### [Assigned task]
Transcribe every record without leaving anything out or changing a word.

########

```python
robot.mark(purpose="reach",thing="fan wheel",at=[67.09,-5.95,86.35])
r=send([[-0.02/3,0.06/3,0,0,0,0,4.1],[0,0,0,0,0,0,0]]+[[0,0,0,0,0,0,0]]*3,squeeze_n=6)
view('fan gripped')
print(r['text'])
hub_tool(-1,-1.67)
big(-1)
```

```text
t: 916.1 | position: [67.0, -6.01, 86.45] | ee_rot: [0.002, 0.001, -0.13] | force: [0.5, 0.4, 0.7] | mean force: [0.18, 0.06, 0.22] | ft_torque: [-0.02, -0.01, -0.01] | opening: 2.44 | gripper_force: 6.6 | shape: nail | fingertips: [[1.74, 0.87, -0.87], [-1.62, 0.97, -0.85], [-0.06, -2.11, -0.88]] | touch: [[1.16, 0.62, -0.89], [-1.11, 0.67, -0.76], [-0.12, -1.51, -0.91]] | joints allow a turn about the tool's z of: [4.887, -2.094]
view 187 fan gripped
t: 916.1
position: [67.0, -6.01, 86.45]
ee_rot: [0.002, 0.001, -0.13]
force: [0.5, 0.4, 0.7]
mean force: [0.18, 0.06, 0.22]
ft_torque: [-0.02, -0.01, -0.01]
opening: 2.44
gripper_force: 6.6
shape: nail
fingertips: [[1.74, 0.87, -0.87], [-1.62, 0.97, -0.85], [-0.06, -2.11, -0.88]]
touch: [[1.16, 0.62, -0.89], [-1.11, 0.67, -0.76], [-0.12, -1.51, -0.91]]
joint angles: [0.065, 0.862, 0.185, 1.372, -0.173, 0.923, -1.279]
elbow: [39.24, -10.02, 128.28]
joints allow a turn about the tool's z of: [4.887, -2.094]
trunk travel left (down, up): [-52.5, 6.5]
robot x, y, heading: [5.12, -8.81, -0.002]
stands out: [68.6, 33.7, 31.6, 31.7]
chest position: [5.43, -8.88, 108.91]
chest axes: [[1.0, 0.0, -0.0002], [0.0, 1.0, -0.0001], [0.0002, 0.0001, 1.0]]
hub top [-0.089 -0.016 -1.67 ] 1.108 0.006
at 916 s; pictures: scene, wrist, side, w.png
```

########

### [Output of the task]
```python
robot.mark(purpose="reach",thing="fan wheel",at=[67.09,-5.95,86.35])
r=send([[-0.02/3,0.06/3,0,0,0,0,4.1],[0,0,0,0,0,0,0]]+[[0,0,0,0,0,0,0]]*3,squeeze_n=6)
view('fan gripped')
print(r['text'])
hub_tool(-1,-1.67)
big(-1)
```

```text
t: 916.1 | position: [67.0, -6.01, 86.45] | ee_rot: [0.002, 0.001, -0.13] | force: [0.5, 0.4, 0.7] | mean force: [0.18, 0.06, 0.22] | ft_torque: [-0.02, -0.01, -0.01] | opening: 2.44 | gripper_force: 6.6 | shape: nail | fingertips: [[1.74, 0.87, -0.87], [-1.62, 0.97, -0.85], [-0.06, -2.11, -0.88]] | touch: [[1.16, 0.62, -0.89], [-1.11, 0.67, -0.76], [-0.12, -1.51, -0.91]] | joints allow a turn about the tool's z of: [4.887, -2.094]
view 187 fan gripped
t: 916.1
position: [67.0, -6.01, 86.45]
ee_rot: [0.002, 0.001, -0.13]
force: [0.5, 0.4, 0.7]
mean force: [0.18, 0.06, 0.22]
ft_torque: [-0.02, -0.01, -0.01]
opening: 2.44
gripper_force: 6.6
shape: nail
fingertips: [[1.74, 0.87, -0.87], [-1.62, 0.97, -0.85], [-0.06, -2.11, -0.88]]
touch: [[1.16, 0.62, -0.89], [-1.11, 0.67, -0.76], [-0.12, -1.51, -0.91]]
joint angles: [0.065, 0.862, 0.185, 1.372, -0.173, 0.923, -1.279]
elbow: [39.24, -10.02, 128.28]
joints allow a turn about the tool's z of: [4.887, -2.094]
trunk travel left (down, up): [-52.5, 6.5]
robot x, y, heading: [5.12, -8.81, -0.002]
stands out: [68.6, 33.7, 31.6, 31.7]
chest position: [5.43, -8.88, 108.91]
chest axes: [[1.0, 0.0, -0.0002], [0.0, 1.0, -0.0001], [0.0002, 0.0001, 1.0]]
hub top [-0.089 -0.016 -1.67 ] 1.108 0.006
at 916 s; pictures: scene, wrist, side, w.png
```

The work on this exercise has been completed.